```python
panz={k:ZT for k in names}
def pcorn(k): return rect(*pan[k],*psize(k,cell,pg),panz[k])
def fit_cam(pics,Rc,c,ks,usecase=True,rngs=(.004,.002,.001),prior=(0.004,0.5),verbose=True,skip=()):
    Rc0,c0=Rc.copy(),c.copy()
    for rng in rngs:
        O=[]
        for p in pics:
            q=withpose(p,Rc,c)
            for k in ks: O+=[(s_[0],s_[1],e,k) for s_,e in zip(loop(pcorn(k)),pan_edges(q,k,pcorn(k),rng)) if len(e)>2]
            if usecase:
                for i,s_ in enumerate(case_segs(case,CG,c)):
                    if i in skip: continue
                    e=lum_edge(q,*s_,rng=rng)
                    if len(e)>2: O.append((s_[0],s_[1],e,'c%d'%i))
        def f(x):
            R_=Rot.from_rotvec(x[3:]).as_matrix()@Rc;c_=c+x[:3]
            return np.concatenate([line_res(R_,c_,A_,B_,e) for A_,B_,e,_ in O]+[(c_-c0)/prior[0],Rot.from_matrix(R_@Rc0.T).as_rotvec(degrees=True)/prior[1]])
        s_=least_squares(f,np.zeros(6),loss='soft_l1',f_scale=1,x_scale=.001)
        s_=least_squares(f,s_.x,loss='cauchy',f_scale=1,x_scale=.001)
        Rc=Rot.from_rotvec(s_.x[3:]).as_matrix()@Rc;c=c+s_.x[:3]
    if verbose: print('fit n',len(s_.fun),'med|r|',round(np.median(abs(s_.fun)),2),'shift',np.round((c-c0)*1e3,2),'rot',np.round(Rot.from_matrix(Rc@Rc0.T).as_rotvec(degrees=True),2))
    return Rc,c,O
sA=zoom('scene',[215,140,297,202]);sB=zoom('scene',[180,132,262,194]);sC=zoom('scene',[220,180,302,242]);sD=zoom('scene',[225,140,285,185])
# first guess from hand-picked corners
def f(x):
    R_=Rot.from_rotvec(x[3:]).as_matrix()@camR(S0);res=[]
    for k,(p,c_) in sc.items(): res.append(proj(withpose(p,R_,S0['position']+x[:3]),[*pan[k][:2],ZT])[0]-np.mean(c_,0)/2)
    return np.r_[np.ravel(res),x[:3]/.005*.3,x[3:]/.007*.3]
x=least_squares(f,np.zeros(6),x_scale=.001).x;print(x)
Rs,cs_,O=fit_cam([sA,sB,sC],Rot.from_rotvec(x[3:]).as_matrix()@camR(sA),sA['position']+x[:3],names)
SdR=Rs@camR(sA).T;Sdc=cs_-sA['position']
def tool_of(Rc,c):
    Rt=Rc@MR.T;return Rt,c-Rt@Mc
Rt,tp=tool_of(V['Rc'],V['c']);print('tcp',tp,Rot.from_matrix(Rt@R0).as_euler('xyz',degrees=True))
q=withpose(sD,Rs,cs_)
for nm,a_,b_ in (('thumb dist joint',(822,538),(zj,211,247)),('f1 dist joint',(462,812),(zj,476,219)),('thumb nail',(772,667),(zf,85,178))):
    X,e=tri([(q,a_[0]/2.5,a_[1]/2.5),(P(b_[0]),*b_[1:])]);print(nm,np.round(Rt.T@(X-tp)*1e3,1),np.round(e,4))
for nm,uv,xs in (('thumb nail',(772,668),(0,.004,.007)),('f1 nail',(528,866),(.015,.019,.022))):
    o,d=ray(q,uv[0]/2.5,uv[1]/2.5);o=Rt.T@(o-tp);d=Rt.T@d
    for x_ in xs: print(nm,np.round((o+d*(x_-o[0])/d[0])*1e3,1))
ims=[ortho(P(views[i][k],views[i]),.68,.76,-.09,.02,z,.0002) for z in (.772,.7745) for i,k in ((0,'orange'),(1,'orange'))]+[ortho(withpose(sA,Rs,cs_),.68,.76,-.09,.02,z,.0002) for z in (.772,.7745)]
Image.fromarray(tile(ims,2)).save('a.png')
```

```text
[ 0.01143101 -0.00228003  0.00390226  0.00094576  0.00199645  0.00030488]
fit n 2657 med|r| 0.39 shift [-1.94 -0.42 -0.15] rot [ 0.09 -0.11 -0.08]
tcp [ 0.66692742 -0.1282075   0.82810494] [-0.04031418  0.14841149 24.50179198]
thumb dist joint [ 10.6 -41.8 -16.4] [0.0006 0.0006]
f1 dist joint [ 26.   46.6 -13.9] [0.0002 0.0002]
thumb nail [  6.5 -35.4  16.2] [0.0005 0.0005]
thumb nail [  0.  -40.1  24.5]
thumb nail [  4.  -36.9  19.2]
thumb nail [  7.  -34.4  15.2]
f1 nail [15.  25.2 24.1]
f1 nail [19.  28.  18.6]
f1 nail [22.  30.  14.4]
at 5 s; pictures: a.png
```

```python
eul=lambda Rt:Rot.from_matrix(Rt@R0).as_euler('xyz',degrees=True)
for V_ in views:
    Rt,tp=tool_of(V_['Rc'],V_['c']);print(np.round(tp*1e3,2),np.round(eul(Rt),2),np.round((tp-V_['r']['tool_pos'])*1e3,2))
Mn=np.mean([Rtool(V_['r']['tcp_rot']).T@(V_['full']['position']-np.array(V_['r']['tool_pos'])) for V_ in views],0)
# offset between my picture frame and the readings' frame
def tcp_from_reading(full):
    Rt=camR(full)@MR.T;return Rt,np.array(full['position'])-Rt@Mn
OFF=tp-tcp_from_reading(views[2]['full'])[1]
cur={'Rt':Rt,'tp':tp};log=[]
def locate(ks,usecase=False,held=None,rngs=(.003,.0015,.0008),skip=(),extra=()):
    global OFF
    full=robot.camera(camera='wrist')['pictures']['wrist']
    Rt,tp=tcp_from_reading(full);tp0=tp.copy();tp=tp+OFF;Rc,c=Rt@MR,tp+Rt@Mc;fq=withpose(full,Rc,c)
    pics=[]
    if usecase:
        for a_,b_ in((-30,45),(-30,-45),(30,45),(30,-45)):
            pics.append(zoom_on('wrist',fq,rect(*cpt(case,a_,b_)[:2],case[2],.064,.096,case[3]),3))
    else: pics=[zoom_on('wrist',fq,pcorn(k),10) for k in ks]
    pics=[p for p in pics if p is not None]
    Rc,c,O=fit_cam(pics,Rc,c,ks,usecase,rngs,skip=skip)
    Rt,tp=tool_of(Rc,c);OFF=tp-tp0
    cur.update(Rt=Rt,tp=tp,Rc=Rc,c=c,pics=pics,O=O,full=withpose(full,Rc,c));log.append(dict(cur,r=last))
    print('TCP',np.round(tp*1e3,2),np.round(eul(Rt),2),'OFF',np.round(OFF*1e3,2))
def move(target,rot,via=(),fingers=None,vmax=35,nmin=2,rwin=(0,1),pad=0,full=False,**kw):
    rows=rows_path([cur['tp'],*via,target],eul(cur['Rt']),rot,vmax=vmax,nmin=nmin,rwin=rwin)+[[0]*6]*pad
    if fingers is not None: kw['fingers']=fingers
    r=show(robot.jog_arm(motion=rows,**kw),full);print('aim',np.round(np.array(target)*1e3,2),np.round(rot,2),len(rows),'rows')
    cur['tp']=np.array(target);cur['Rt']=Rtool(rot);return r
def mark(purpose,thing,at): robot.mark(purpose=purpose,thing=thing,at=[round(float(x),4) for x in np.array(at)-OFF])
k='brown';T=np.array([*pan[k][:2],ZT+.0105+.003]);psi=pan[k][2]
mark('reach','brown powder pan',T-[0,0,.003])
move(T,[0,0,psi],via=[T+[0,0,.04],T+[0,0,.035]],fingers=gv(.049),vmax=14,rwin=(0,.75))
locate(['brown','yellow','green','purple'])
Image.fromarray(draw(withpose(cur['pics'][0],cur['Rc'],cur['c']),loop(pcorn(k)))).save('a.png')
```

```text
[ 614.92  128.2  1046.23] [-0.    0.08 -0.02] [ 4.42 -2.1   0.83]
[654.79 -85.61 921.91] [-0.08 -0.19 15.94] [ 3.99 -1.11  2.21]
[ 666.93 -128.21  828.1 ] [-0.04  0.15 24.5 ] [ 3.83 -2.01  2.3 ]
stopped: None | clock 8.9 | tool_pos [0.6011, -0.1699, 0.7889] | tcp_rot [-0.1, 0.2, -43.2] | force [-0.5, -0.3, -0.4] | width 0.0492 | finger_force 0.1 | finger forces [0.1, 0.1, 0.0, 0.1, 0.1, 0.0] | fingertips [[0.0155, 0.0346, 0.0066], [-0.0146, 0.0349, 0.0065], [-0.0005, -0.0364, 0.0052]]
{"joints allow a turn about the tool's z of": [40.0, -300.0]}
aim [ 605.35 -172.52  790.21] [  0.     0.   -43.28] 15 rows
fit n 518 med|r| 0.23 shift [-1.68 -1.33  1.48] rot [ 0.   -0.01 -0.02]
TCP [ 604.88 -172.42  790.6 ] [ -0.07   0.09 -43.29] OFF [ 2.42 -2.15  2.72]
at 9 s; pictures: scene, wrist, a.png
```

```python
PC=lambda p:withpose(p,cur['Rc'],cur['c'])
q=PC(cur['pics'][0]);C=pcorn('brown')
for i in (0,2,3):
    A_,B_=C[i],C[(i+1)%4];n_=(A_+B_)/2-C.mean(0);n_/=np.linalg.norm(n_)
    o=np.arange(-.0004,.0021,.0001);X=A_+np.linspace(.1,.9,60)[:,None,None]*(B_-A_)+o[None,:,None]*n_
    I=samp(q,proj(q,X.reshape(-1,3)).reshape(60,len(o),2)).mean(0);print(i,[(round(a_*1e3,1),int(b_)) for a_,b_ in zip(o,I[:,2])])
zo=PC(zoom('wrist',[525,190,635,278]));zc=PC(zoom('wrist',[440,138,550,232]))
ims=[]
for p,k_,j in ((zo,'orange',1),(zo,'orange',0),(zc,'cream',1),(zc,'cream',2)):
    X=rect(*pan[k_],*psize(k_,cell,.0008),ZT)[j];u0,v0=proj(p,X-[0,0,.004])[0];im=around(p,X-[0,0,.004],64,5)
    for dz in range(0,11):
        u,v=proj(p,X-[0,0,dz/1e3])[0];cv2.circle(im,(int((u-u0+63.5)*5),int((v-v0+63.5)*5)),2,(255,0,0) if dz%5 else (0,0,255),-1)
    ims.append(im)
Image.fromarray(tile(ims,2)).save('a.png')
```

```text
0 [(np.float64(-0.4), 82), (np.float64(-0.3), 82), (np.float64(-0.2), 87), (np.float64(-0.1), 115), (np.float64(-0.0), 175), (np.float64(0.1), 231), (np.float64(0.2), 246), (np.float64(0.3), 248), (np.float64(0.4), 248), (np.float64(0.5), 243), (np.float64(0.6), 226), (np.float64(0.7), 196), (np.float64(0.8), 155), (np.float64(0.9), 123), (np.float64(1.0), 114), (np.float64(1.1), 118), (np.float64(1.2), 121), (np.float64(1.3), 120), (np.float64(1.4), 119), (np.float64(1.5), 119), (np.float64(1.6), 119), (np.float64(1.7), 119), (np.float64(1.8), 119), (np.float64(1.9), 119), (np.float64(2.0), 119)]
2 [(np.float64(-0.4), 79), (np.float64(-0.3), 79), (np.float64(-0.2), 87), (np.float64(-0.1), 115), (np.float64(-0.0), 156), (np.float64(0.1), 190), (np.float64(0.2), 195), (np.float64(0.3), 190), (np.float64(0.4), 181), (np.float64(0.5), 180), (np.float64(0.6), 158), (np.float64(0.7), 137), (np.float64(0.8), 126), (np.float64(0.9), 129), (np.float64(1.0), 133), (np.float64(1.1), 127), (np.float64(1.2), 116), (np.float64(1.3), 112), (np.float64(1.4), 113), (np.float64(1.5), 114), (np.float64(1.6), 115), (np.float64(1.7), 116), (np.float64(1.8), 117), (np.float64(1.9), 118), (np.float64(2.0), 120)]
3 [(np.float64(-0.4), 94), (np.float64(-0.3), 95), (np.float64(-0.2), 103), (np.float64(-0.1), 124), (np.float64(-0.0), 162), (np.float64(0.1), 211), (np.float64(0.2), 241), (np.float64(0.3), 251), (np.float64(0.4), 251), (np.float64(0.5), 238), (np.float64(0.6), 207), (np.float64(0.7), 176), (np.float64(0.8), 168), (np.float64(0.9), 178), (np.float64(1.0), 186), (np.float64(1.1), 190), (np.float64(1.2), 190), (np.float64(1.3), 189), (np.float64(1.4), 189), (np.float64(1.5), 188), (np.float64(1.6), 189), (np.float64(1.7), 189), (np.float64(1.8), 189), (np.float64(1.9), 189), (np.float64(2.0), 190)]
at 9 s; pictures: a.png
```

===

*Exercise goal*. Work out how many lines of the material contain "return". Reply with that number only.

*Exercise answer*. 7